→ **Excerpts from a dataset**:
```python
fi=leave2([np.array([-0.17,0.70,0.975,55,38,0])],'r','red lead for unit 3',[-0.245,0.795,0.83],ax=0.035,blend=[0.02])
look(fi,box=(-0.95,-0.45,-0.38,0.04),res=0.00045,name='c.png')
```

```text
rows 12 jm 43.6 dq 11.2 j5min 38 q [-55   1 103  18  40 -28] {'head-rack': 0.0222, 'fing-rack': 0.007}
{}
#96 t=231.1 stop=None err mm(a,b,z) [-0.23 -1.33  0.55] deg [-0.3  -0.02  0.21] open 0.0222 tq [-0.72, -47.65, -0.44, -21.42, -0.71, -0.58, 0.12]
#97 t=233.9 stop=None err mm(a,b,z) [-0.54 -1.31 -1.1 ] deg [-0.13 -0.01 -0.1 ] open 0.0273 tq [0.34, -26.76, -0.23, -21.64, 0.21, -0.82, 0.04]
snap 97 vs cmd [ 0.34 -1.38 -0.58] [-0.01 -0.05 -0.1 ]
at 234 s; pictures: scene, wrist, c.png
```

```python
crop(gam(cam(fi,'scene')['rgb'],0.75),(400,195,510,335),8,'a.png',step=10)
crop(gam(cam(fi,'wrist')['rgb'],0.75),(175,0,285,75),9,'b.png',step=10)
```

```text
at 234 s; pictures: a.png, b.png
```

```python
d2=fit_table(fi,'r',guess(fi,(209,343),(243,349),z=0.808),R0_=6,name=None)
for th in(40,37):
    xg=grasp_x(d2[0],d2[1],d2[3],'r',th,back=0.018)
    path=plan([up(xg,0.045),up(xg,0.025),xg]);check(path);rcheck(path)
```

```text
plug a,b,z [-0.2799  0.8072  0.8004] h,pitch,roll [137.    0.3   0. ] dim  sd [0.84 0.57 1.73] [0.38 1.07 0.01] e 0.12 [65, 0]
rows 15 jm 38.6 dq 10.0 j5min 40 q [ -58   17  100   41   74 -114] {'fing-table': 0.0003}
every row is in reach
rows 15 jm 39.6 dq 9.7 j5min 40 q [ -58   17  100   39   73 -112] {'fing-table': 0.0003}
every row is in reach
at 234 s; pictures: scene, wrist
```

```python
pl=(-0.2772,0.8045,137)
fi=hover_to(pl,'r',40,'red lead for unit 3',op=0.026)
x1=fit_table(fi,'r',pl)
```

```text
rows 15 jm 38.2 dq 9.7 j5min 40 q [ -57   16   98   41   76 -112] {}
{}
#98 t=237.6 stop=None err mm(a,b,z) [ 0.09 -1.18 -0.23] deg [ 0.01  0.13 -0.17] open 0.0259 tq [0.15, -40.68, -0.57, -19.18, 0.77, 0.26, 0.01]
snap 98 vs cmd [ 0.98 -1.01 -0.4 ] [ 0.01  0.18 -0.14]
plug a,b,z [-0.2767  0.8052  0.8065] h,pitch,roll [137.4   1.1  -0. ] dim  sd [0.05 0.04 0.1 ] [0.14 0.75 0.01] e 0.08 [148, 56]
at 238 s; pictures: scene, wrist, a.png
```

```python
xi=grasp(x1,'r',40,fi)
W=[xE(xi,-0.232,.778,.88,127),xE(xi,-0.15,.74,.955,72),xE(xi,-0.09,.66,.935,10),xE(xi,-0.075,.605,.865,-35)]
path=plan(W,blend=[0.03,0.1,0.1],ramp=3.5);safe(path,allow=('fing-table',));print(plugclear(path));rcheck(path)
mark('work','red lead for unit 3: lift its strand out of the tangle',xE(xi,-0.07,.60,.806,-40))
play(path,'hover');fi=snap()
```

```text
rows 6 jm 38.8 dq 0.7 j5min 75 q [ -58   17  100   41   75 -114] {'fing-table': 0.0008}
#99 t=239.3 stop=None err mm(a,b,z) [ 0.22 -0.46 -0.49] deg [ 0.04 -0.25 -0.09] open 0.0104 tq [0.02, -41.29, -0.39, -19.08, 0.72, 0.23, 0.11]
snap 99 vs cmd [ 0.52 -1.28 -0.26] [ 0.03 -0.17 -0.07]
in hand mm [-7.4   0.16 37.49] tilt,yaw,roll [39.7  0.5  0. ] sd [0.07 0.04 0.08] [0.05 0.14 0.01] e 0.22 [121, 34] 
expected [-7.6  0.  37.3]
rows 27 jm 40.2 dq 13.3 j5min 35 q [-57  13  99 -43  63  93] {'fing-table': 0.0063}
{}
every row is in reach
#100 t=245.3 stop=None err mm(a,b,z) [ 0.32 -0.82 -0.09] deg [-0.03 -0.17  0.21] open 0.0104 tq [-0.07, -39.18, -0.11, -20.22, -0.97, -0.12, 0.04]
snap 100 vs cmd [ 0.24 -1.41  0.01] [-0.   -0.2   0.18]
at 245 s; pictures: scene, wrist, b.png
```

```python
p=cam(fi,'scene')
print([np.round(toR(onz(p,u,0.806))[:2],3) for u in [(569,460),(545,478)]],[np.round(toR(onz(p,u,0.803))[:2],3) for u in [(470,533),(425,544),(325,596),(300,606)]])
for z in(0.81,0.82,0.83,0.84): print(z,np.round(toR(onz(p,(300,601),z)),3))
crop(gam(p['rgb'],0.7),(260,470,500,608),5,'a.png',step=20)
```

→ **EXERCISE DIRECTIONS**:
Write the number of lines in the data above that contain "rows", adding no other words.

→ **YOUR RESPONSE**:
6